Returning to the shack, he noticed Skobeliev watching him slyly. Then the yardkeeper hurried with his stick to light the gas lamps. After a while they glowed in the dusk like green candles.

Proshko, standing at the door of the cooling shed, had also been looking on. “You run like a ruptured pig, Dologushev.”

The next morning a police inspector visited the fixer to ask if anyone in the brick factory was suspected of political unreliability. The fixer said no one was. The official asked him a few more questions and left. Yakov was not able to concentrate on his reading that night.

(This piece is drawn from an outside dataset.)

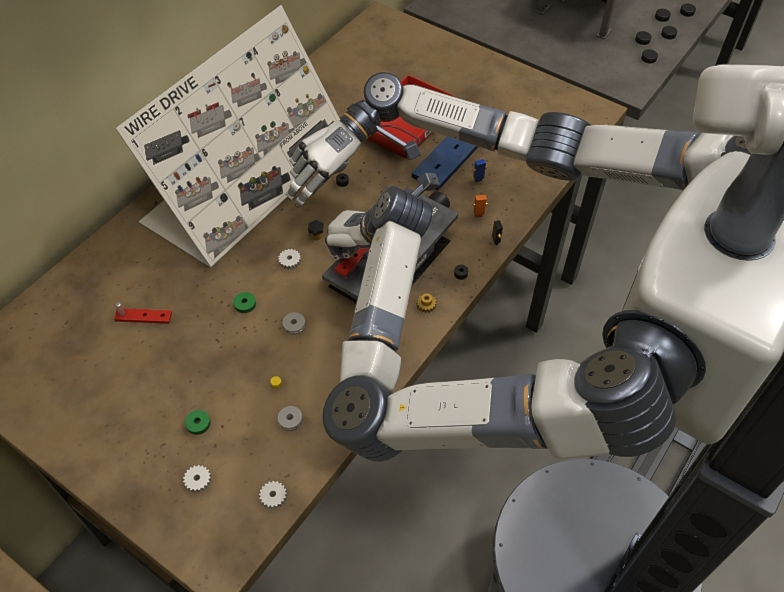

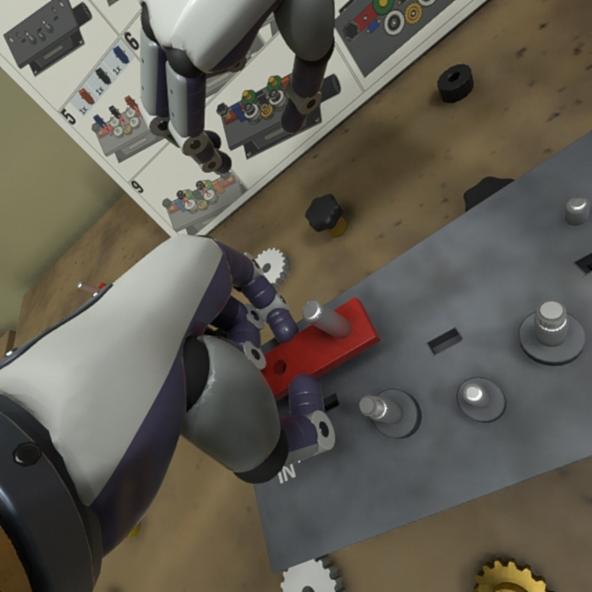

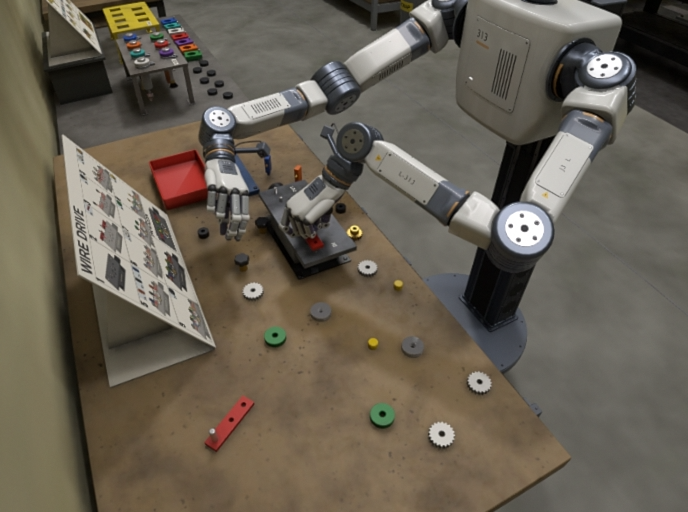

Since he was sleeping badly he tried going to bed just after he had eaten. He fell asleep quickly enough but awoke before midnight, totally alert, with a sense of being imperiled. In the dark he feared calamities he only occasionally thought of during the day—the stable in flames, burning down with him in it, bound hand and foot unable to move; and the maddened horses destroying themselves. Or dying of consumption, or syphilis, coughing up or pissing blood. And he dreaded what worried him most—to be unmasked as a hidden Jew. “Gevalt!” he shouted, then listened in fright for sounds in the stable to tell him whether the drivers were there and had heard him cry out. Once he dreamed that Rich-ter, carrying a huge black bag on his back, was following him down the road by the graveyard. When the fixer turned to confront the German and asked him what he was carrying in the bag, the driver winked and said, “You.